= Schoklender case =

Parricide in Buenos Aires, Argentina

The Schoklender case was a parricide that occurred at dawn on May 30, 1981, when Sergio Schoklender and Pablo Schoklender murdered their parents in their apartment in Belgrano in Buenos Aires.

==Background==

The newly graduated industrial engineer Mauricio Schoklender and Cristina Romano Silva met on January 11, 1955 in a downtown café. He belonged to a middle-class Jewish family while she was Catholic, which did not please the boy's mother. Despite this animosity, they married that year on July 7 and immediately moved to the city of Tandil in southern Buenos Aires province, where Mauricio had found a job in the Tandil Metallurgical Company SA.

Their three children were born in this city: Sergio, Pablo and Ana Valeria Schoklender. The couple lived humbly at first, but gradually became successful. Cristina organized literary meetings in their home. When the crime came to light, some neighbors recalled that the Schoklender house was dirty and messy, and that Cristina drank excessively and used to leave her children home alone. By 1968, Mauricio started working at Pittsburgh & Cardiff Coal Co. SA, so the family moved to Buenos Aires to the fourth floor of the building located in Tres de Febrero 1480, in Belgrano, which subsequently hosted the drama.

==Crime==
On the night of May 29, 1981, 20-year-old Pablo returned to the apartment and heard that his parents had returned. He hid in the closet of his brother's bedroom. At approximately 3 am on Saturday 30th, Pablo woke his brother and they went to the living room. When his mother got up and walked towards them, Pablo smashed her head with a 30 cm long and 3 cm wide steel bar, used for weight lifting. The first blow struck the right side of her head, causing her to fall on her face. Sergio hit her twice in the back of the neck. He used a blue shirt to strangle her. Pablo wrapped her in a blanket and put a plastic bag on her head. They used rags to clean the blood on the parquet floor.
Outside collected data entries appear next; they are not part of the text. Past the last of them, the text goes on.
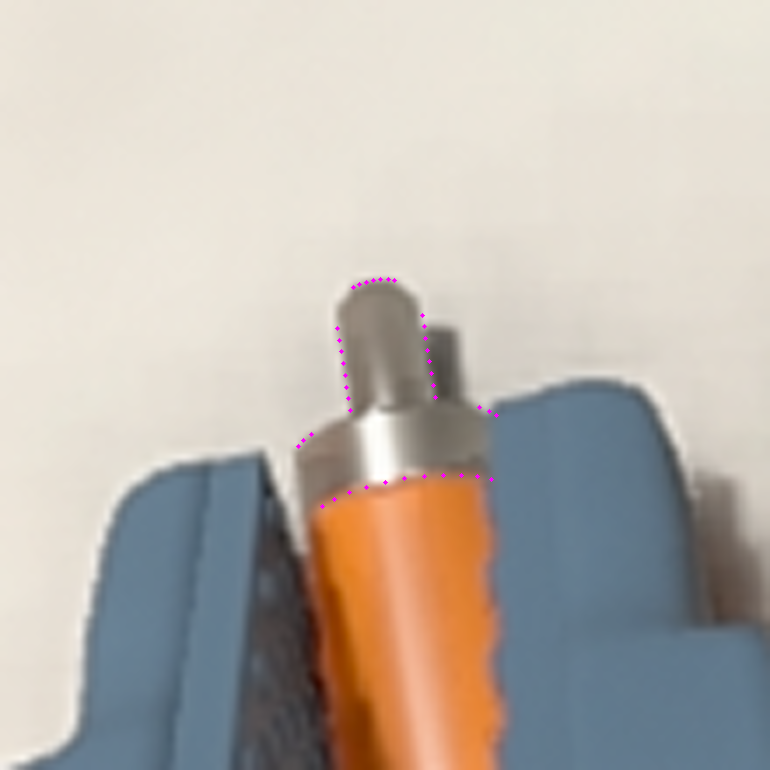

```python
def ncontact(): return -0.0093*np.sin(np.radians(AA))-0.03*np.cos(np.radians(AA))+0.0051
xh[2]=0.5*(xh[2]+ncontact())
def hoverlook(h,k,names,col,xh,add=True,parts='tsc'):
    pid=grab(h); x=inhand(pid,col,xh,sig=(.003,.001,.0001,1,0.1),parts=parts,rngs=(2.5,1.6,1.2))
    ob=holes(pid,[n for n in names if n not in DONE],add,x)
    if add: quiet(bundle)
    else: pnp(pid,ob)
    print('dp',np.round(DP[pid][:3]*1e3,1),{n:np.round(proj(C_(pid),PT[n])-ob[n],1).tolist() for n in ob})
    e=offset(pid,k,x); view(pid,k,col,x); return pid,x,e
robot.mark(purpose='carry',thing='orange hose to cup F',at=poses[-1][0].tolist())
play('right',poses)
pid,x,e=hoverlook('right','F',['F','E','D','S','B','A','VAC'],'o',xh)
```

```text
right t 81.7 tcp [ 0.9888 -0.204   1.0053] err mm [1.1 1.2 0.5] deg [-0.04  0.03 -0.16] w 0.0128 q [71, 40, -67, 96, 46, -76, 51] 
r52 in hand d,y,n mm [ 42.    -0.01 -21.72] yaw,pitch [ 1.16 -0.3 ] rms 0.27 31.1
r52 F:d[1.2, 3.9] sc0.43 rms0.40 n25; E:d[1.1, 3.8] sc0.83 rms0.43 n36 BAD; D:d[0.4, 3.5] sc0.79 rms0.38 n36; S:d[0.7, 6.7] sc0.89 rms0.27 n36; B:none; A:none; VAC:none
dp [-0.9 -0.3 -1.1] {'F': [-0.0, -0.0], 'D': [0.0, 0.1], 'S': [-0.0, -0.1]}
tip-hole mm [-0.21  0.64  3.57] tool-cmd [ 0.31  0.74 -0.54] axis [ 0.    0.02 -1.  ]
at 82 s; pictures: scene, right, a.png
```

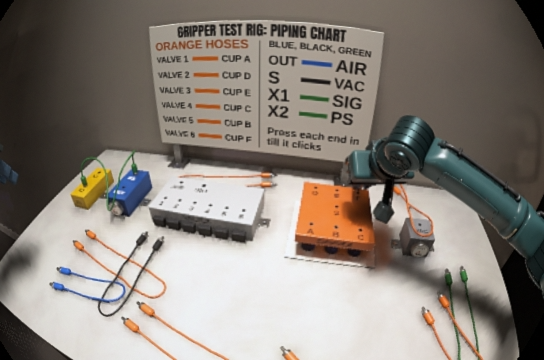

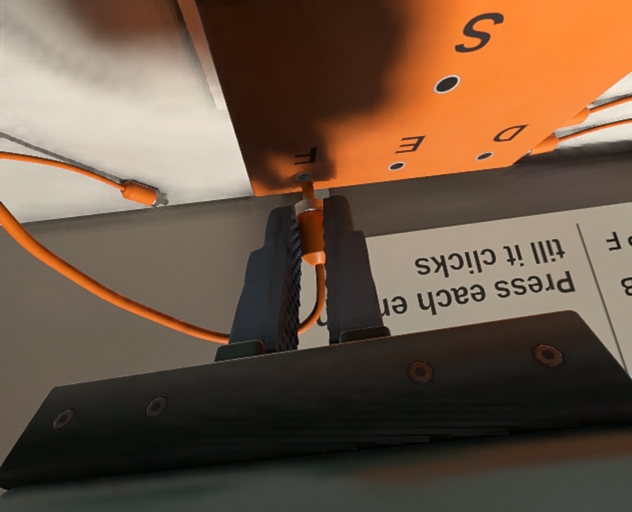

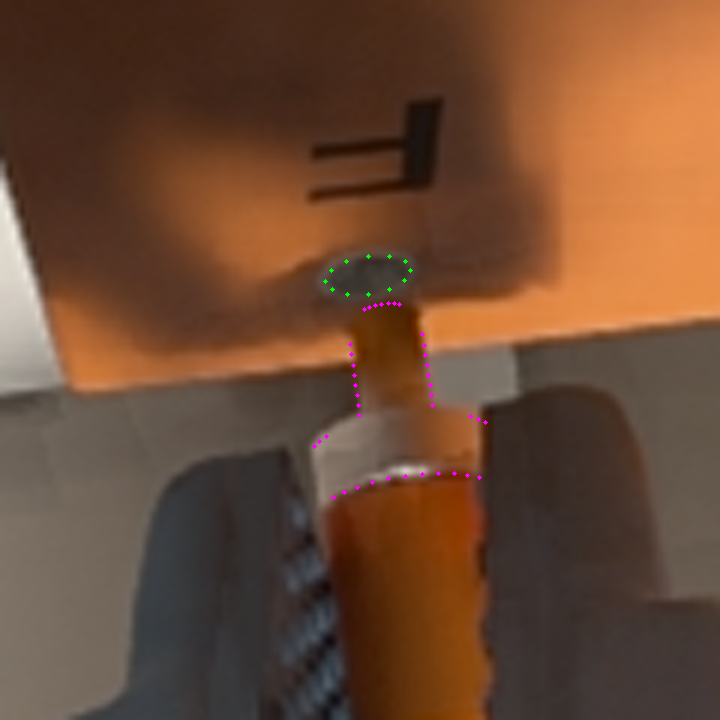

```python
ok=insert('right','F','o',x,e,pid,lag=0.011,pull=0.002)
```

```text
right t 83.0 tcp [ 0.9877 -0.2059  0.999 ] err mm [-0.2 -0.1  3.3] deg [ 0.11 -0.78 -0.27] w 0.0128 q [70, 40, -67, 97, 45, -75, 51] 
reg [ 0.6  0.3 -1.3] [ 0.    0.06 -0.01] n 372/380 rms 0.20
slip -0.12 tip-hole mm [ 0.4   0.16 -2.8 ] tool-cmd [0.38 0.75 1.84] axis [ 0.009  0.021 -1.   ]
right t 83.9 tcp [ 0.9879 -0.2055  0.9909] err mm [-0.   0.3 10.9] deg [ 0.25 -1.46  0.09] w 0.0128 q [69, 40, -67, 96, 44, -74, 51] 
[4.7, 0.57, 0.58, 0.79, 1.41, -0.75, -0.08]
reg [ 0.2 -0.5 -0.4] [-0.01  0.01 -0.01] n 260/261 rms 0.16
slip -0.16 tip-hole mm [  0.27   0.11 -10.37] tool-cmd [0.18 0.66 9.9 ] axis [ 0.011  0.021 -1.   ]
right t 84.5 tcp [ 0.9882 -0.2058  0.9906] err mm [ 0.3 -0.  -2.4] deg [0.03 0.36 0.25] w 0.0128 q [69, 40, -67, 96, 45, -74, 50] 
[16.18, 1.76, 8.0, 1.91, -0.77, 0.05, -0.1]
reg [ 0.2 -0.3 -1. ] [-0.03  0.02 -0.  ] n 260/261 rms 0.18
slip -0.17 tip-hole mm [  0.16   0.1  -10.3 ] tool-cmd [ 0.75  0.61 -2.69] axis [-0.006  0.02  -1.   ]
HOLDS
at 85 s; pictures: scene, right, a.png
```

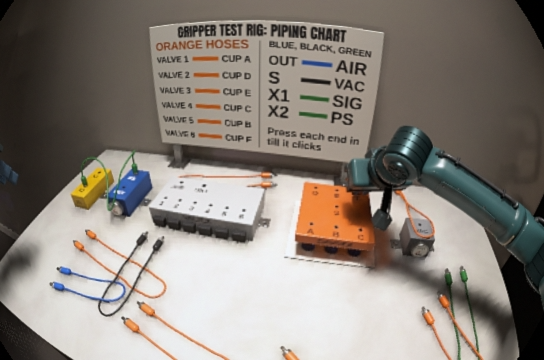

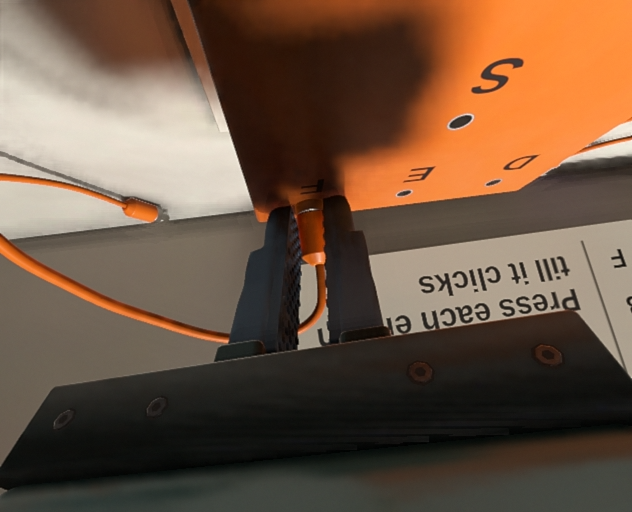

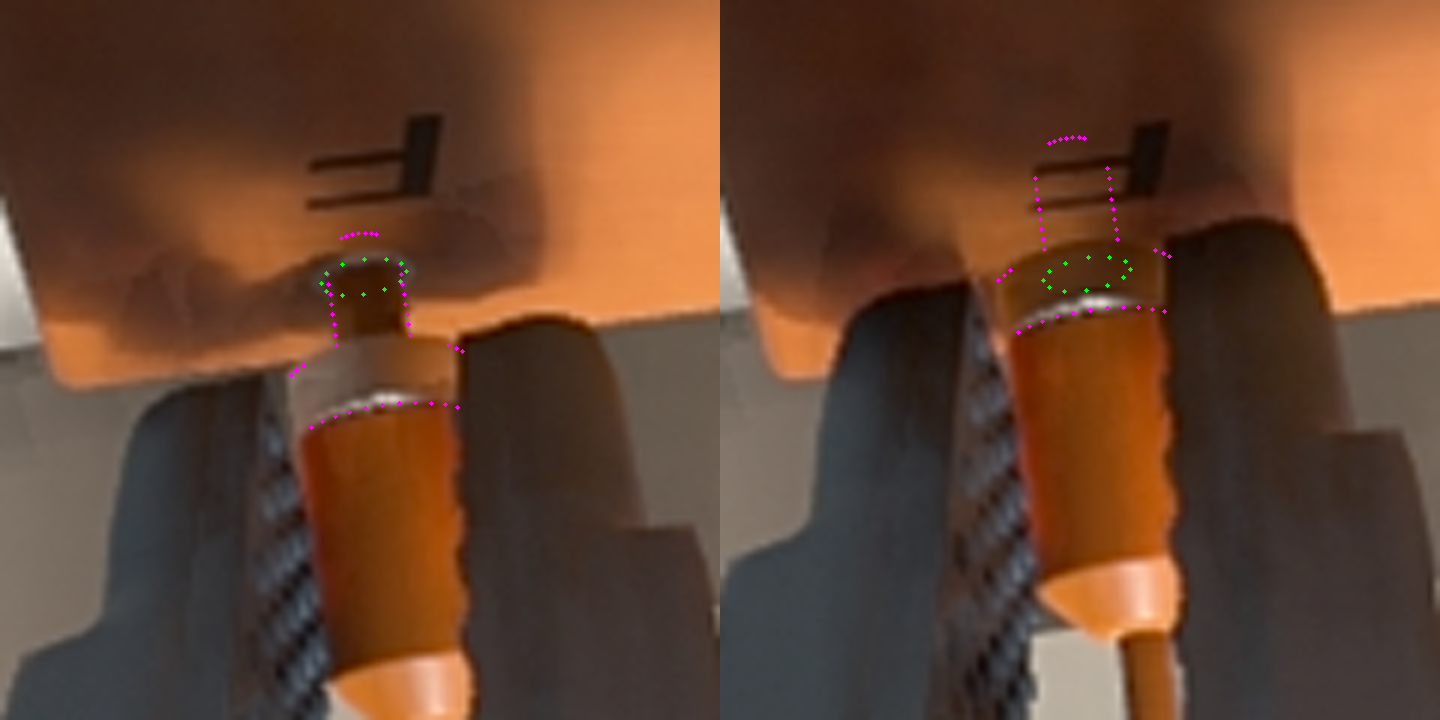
Over the next two hours the brothers deliberated what to do with their father and decided to kill him. They went to his room where he was sleeping. With multiple heavy blows they destroyed almost all the bones of his skull. Sergio passed the rope around their father's neck to make a tourniquet with the bar. They wrapped him in a bottom sheet and put a plastic bag on his head.